A Taliban spokesman confirmed the incident, saying a car bomb destined for the airport had been destroyed – and that a possible second strike had hit a nearby house.

Taliban Fateh fighters, a
Taliban Fateh fighters, a "special forces" unit, patrol along a street in Kabul, August 29, 2021. (AFP)

The United States says it has destroyed an explosive-laden vehicle with an air strike in Kabul, hours after President Joe Biden warned of another terror attack in the capital as a massive airlift of tens of thousands of Afghans entered its last days.

A Taliban spokesman confirmed the incident, saying a car bomb destined for the airport had been destroyed – and that a possible second strike had hit a nearby house.

The US said it had only struck the vehicle, but added that secondary blasts indicated "a substantial amount of explosive material".

There were few initial details about the incident, as well as a rocket that struck a neighbourhood just northwest of the airport, killing a child. The two strikes initially appeared to be separate incidents, though information on both remained scarce.

Taliban spokesman Zabihullah Mujahid said in a message to journalists that the strike targeted the bomber as he drove a vehicle loaded with explosives. Mujahid offered few other details.

The rocket attack meanwhile struck Kabul's Khuwja Bughra neighbourhood, said Rashid, the Kabul police chief who goes by one name. Video obtained by The Associated Press in the aftermath of the attack showed smoke rising from building at the site around a kilometre (half a mile) from the airport.

No group immediately claimed the attack, however militants have fired rockets in the past.

The attack comes as the United States winds down a historic airlift that saw tens of thousands evacuated from Kabul’s international airport, the scene of much of the chaos that engulfed the Afghan capital since the Taliban took over two weeks ago.

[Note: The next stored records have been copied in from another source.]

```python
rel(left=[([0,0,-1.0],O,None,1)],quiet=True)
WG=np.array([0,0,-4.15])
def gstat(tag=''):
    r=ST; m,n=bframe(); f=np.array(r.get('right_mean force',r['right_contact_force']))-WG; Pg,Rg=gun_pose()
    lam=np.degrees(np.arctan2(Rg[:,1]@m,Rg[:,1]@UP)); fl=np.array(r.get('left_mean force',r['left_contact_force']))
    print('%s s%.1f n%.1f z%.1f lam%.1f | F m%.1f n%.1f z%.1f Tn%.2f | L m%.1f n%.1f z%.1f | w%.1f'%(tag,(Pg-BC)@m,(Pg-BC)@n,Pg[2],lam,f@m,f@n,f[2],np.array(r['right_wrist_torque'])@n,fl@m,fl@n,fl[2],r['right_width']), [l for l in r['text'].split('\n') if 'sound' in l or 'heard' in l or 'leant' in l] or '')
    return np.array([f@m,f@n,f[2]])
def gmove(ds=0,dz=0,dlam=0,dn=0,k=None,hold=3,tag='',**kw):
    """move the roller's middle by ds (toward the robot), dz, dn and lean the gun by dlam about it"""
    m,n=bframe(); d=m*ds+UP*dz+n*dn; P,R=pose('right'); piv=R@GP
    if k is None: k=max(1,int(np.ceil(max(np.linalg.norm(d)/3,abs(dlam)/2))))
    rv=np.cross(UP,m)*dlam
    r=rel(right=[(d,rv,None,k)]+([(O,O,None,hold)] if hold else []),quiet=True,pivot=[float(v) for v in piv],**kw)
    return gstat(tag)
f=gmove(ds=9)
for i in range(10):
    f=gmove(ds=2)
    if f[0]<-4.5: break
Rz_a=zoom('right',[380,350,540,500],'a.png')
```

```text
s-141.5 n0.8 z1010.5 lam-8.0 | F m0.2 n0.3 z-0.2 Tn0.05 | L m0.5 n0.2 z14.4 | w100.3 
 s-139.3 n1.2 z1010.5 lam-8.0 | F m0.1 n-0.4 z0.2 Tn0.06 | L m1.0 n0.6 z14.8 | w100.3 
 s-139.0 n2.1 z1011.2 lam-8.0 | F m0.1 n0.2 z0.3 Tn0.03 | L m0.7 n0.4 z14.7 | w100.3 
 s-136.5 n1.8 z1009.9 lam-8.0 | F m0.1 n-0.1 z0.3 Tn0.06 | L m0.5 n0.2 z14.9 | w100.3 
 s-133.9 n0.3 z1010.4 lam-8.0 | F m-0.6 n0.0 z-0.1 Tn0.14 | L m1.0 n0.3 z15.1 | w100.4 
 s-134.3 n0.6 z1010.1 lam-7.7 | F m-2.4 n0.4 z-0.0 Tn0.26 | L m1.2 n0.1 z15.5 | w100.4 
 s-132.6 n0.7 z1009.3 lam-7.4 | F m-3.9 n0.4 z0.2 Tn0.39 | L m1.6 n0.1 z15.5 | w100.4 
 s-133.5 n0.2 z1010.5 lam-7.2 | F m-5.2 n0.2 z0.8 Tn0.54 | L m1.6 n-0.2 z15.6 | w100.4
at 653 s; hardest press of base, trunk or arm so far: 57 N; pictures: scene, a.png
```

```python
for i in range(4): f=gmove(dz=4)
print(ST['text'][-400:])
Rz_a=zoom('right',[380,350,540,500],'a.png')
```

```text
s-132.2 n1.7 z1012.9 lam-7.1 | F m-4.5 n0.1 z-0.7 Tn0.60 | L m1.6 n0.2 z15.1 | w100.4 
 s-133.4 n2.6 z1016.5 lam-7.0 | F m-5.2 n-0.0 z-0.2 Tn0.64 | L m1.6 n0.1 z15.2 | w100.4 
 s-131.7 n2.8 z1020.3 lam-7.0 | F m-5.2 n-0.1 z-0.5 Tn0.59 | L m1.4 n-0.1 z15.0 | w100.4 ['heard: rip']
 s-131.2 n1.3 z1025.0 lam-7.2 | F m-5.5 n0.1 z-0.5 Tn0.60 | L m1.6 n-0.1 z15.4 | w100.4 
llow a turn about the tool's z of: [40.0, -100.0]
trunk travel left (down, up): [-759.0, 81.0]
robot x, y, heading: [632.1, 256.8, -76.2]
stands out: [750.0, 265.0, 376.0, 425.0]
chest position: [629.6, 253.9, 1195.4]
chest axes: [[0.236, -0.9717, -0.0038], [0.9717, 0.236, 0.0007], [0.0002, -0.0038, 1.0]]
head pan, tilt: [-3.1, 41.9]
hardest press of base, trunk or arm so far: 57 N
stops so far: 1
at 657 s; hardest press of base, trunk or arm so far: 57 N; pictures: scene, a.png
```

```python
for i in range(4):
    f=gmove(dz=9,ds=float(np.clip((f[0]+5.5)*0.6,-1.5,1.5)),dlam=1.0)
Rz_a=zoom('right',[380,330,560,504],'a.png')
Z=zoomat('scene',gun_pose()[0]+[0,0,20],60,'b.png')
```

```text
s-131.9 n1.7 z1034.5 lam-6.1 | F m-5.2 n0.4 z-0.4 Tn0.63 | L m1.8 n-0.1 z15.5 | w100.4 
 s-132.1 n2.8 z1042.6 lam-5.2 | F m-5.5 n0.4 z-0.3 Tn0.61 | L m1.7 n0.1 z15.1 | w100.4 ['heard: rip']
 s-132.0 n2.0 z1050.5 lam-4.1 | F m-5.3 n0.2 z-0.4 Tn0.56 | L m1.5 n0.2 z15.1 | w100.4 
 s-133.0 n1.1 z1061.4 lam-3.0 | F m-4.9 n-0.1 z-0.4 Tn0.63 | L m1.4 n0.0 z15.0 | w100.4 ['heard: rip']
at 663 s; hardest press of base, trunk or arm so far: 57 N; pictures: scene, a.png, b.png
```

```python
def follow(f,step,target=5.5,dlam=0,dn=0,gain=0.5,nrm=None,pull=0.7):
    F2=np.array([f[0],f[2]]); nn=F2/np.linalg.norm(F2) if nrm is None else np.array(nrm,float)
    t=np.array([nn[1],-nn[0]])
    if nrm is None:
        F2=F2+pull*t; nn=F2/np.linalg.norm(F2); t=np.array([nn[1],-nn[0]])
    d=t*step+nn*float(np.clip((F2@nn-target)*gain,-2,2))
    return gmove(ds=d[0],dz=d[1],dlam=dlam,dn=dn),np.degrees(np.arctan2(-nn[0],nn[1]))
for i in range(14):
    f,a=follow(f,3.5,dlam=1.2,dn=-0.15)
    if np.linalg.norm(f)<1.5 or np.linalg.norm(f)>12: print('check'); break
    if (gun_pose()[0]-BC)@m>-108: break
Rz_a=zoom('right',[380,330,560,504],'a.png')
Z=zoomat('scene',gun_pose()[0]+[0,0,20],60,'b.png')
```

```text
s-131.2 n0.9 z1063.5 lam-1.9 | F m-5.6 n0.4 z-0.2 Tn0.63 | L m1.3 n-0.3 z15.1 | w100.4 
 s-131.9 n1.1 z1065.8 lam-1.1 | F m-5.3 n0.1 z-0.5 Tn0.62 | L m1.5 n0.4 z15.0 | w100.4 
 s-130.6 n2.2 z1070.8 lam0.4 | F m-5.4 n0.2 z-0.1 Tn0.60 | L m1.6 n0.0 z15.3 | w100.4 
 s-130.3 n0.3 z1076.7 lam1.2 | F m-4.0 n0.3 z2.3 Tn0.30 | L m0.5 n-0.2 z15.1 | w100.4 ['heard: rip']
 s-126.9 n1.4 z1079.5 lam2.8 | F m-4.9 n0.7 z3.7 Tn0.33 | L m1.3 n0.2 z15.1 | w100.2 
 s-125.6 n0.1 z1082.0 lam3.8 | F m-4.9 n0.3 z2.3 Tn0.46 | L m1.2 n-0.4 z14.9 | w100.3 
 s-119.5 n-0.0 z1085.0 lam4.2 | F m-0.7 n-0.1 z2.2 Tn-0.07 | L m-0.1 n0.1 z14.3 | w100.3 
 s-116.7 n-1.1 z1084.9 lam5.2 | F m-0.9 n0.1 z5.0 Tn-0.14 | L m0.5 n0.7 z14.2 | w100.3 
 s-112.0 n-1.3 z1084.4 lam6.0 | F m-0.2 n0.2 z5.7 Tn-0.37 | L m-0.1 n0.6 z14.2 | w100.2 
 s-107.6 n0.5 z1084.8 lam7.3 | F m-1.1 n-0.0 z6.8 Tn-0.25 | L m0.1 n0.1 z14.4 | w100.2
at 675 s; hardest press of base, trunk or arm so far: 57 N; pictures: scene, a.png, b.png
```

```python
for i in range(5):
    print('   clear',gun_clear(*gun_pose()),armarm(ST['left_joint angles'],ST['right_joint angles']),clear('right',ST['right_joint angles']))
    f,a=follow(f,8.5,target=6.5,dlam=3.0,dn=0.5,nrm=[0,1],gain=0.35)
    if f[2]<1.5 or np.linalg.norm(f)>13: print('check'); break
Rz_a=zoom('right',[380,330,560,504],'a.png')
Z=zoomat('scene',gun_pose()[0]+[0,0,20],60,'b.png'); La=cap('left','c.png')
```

After an Daesh-K affiliate’s suicide attack that killed over 180 people, the Taliban increased its security around the airfield as Britain ended its evacuation flights on Saturday.

US military cargo planes continued their runs into the airport Sunday, ahead of a Tuesday deadline earlier set by President Joe Biden to withdraw all troops from America’s longest war. However, Afghans remaining behind in the country worry about the Taliban reverting to their earlier oppressive rule.

READ MORE: US says new attack 'highly likely' as Taliban blocks Kabul airport

300 US citizens left to be evacuated

Only 300 American citizens still in Afghanistan are seeking to leave the country, US Secretary of State Antony Blinken said Sunday, just days ahead of the US deadline for evacuations.

"We have about 300 American citizens left, who have indicated to us that they want to leave. We are very actively working to help them get to the airport, get on a plane and get out of Afghanistan," he told ABC.

Nearly 5,500 Americans have been evacuated as part of a mammoth operation that has flown more than 114,000 people from the country since the Taliban takeover.

Some Americans, National Security Advisor Jake Sullivan told Fox News on Sunday, had chosen to stay beyond the August 31 deadline set to complete the evacuation, but he said "they are not going to be stuck in Afghanistan."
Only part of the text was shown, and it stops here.